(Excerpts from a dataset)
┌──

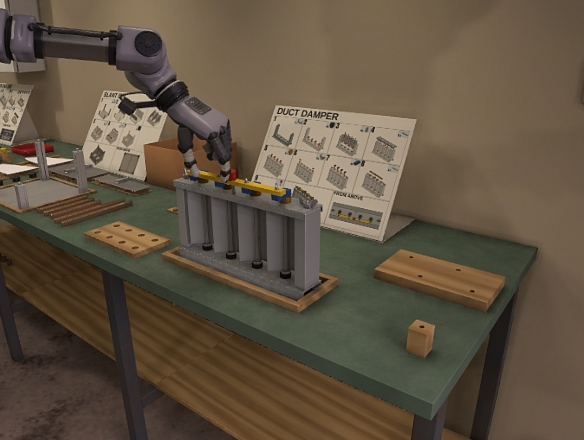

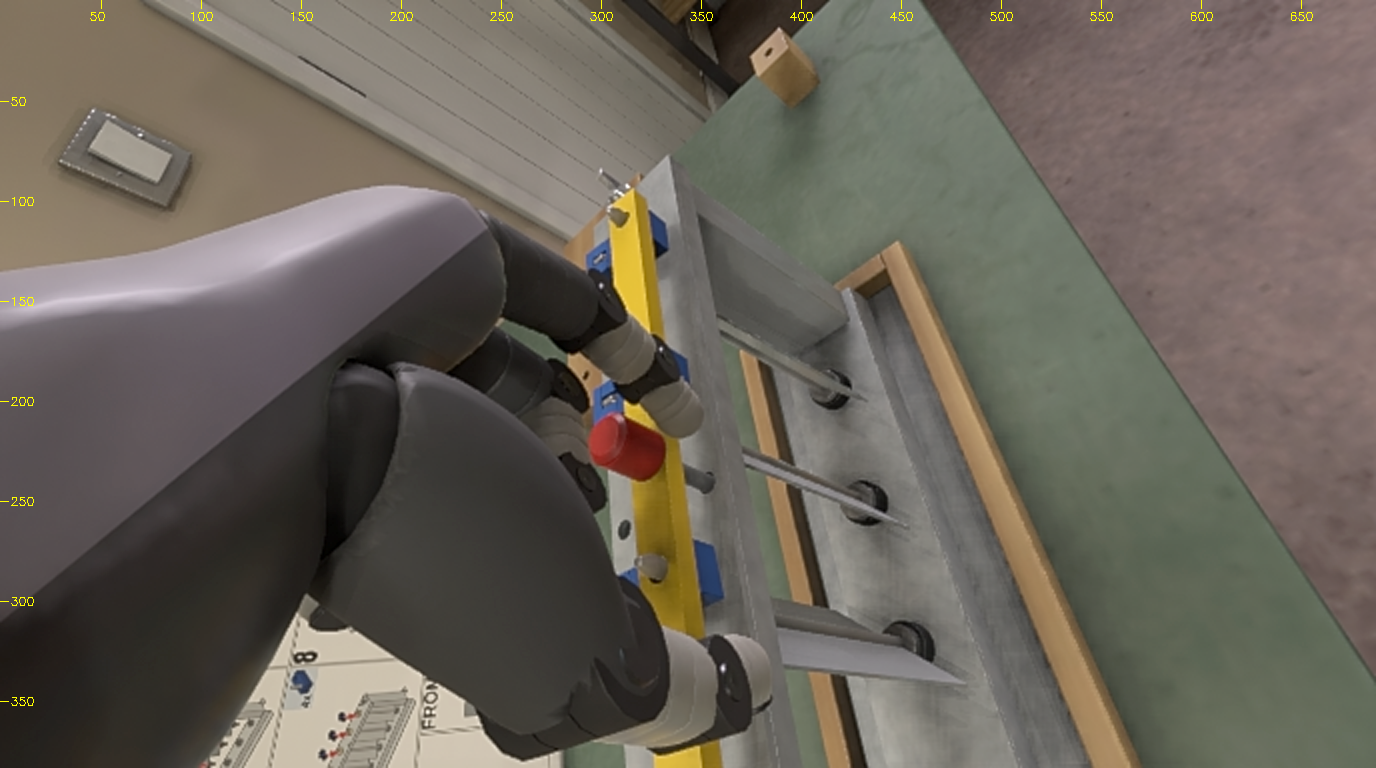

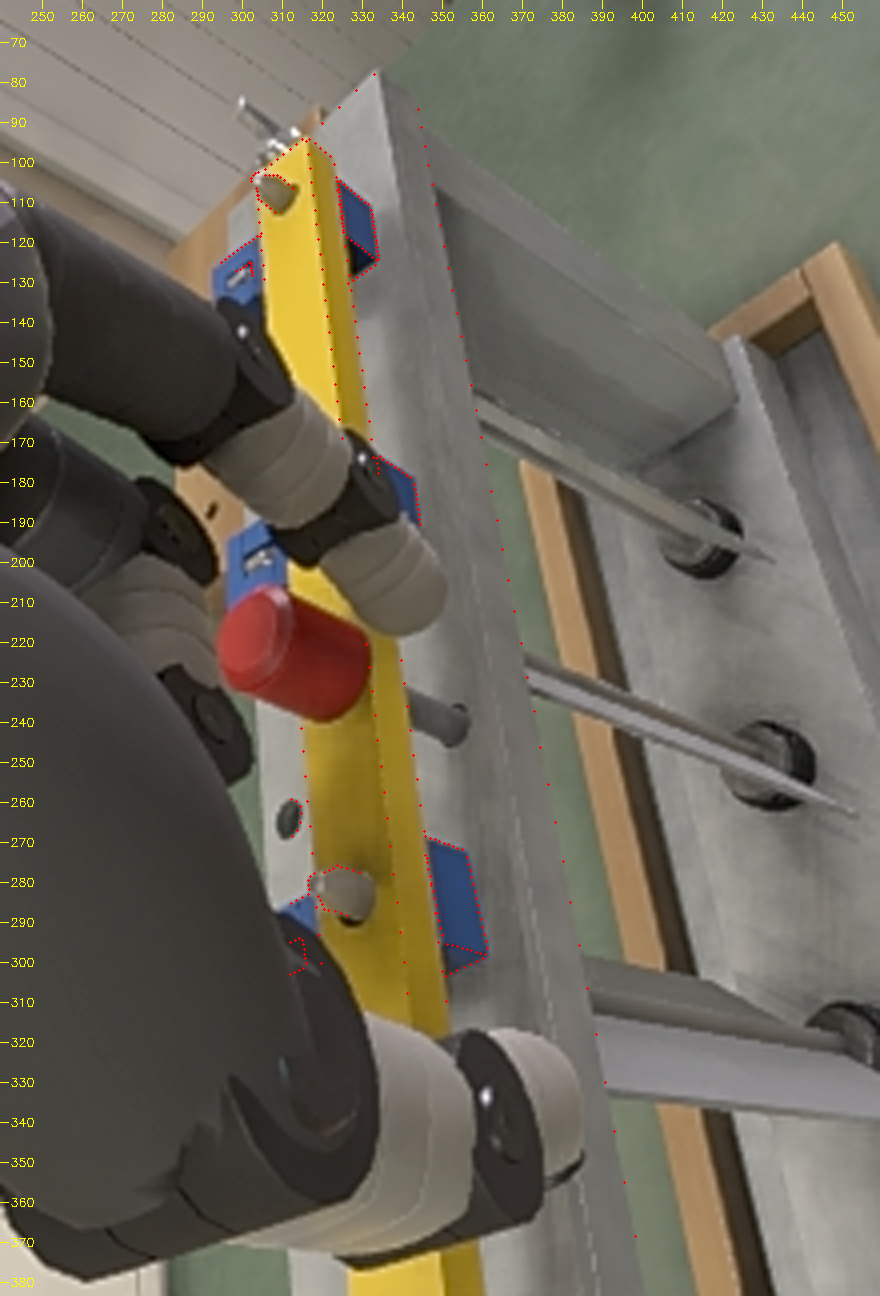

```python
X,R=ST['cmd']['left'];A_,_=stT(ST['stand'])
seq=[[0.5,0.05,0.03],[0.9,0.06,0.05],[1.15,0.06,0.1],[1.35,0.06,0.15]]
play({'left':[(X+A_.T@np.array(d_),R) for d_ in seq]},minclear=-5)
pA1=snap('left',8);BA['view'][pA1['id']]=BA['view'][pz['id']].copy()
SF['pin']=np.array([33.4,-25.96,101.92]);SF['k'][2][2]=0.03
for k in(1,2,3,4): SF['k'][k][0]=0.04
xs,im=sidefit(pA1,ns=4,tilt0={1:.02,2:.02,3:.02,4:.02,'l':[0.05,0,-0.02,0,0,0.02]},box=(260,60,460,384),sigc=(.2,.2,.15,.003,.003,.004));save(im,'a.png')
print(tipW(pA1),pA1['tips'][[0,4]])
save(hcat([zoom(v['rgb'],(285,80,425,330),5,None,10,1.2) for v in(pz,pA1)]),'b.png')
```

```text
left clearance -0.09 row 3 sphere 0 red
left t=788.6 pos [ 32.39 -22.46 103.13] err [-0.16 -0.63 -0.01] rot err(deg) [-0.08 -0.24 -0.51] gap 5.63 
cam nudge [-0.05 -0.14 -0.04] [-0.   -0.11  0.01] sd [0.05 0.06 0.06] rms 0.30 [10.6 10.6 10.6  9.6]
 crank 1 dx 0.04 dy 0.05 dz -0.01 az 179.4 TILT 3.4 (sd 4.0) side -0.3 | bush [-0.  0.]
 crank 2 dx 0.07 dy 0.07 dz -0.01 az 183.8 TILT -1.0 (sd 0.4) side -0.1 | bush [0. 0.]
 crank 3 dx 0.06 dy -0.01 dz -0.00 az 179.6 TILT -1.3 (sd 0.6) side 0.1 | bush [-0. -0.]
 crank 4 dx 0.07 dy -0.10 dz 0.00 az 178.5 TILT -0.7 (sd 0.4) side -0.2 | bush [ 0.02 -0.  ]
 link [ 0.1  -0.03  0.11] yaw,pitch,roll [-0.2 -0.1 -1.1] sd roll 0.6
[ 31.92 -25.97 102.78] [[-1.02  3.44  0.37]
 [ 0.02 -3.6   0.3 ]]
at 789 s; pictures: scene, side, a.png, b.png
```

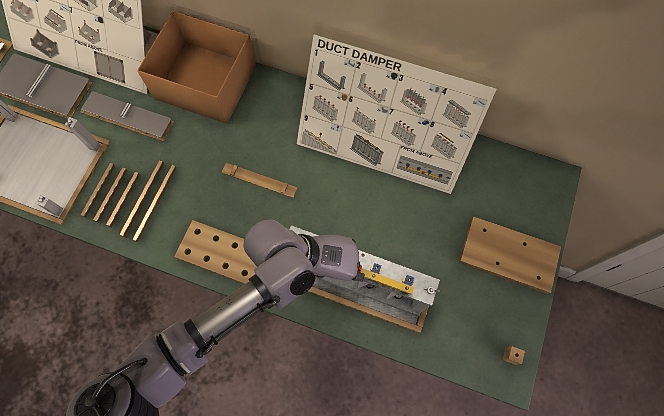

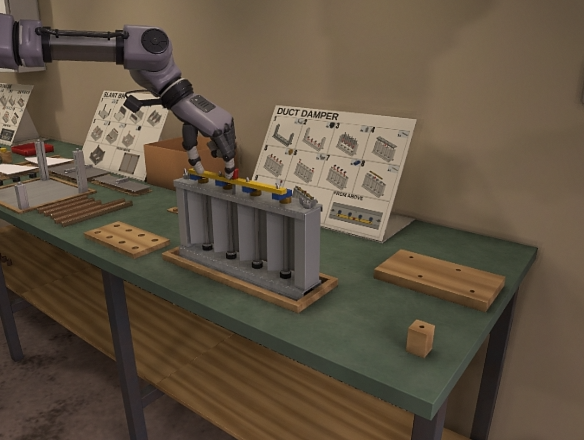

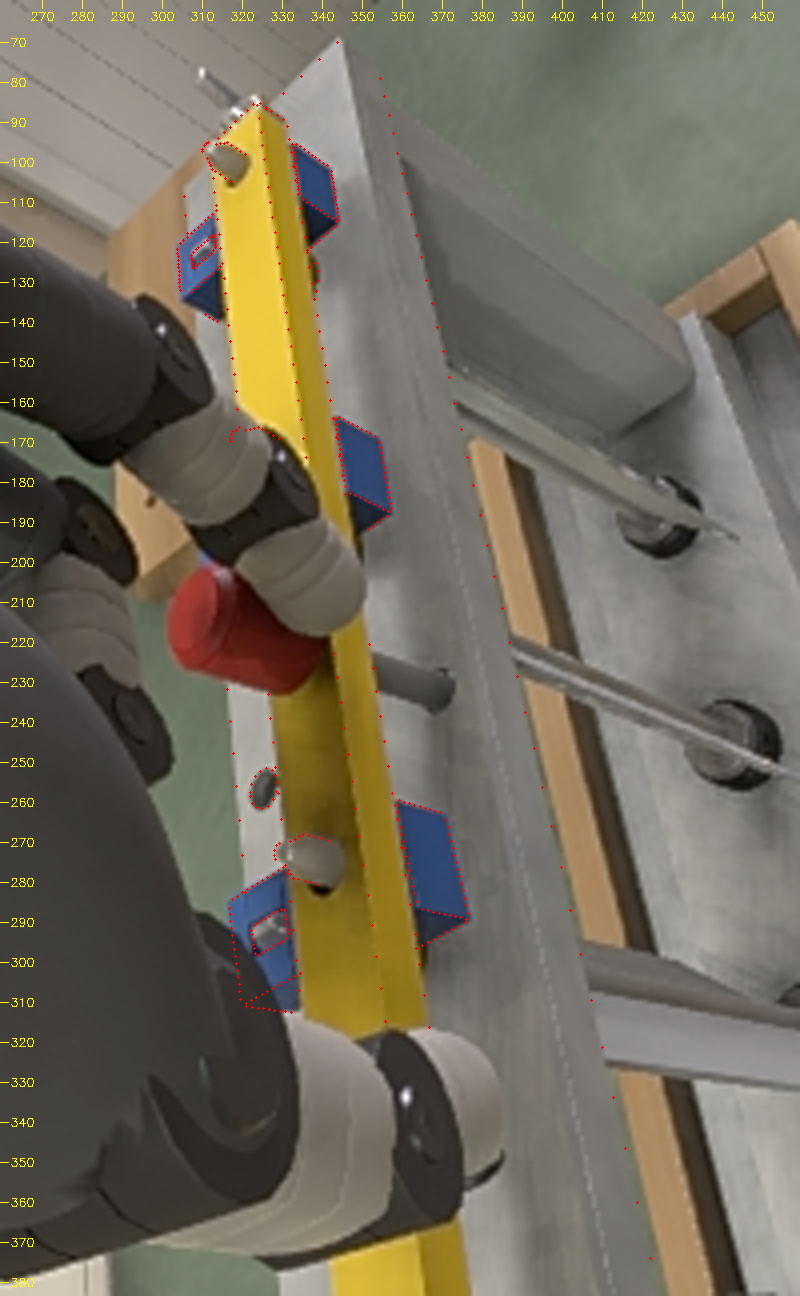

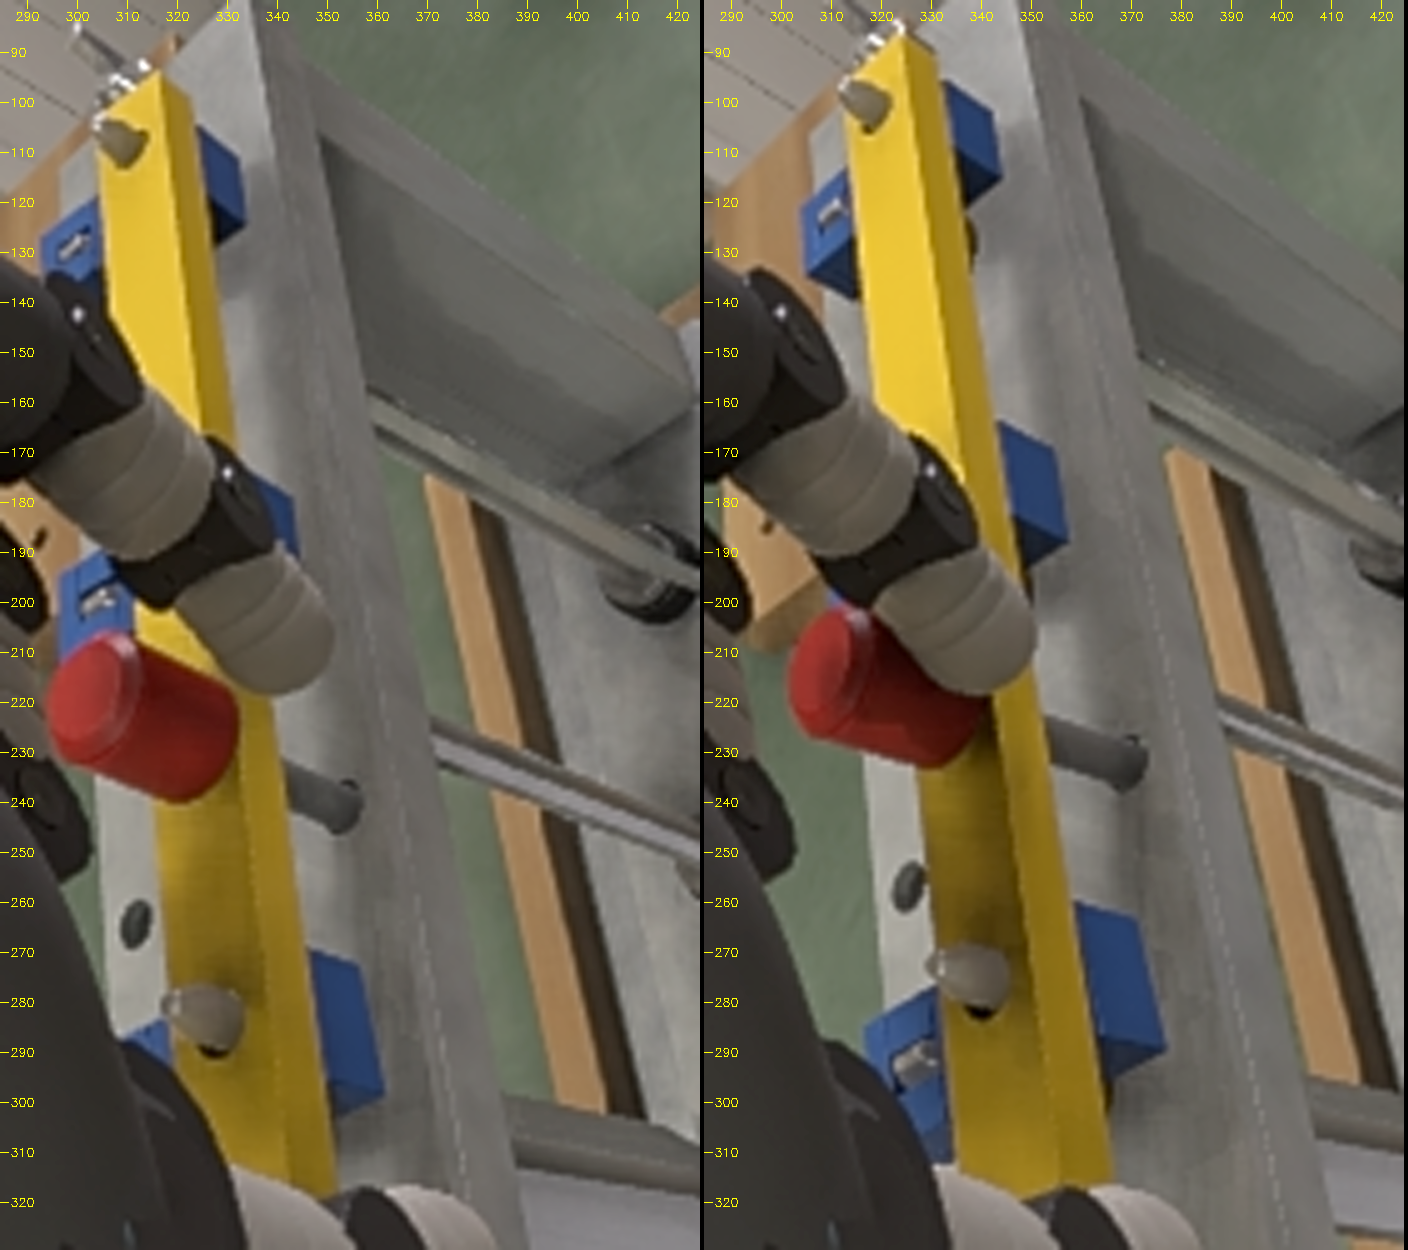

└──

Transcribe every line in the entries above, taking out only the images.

```python
X,R=ST['cmd']['left'];A_,_=stT(ST['stand'])
seq=[[0.5,0.05,0.03],[0.9,0.06,0.05],[1.15,0.06,0.1],[1.35,0.06,0.15]]
play({'left':[(X+A_.T@np.array(d_),R) for d_ in seq]},minclear=-5)
pA1=snap('left',8);BA['view'][pA1['id']]=BA['view'][pz['id']].copy()
SF['pin']=np.array([33.4,-25.96,101.92]);SF['k'][2][2]=0.03
for k in(1,2,3,4): SF['k'][k][0]=0.04
xs,im=sidefit(pA1,ns=4,tilt0={1:.02,2:.02,3:.02,4:.02,'l':[0.05,0,-0.02,0,0,0.02]},box=(260,60,460,384),sigc=(.2,.2,.15,.003,.003,.004));save(im,'a.png')
print(tipW(pA1),pA1['tips'][[0,4]])
save(hcat([zoom(v['rgb'],(285,80,425,330),5,None,10,1.2) for v in(pz,pA1)]),'b.png')
```

```text
left clearance -0.09 row 3 sphere 0 red
left t=788.6 pos [ 32.39 -22.46 103.13] err [-0.16 -0.63 -0.01] rot err(deg) [-0.08 -0.24 -0.51] gap 5.63 
cam nudge [-0.05 -0.14 -0.04] [-0.   -0.11  0.01] sd [0.05 0.06 0.06] rms 0.30 [10.6 10.6 10.6  9.6]
 crank 1 dx 0.04 dy 0.05 dz -0.01 az 179.4 TILT 3.4 (sd 4.0) side -0.3 | bush [-0.  0.]
 crank 2 dx 0.07 dy 0.07 dz -0.01 az 183.8 TILT -1.0 (sd 0.4) side -0.1 | bush [0. 0.]
 crank 3 dx 0.06 dy -0.01 dz -0.00 az 179.6 TILT -1.3 (sd 0.6) side 0.1 | bush [-0. -0.]
 crank 4 dx 0.07 dy -0.10 dz 0.00 az 178.5 TILT -0.7 (sd 0.4) side -0.2 | bush [ 0.02 -0.  ]
 link [ 0.1  -0.03  0.11] yaw,pitch,roll [-0.2 -0.1 -1.1] sd roll 0.6
[ 31.92 -25.97 102.78] [[-1.02  3.44  0.37]
 [ 0.02 -3.6   0.3 ]]
at 789 s; pictures: scene, side, a.png, b.png
```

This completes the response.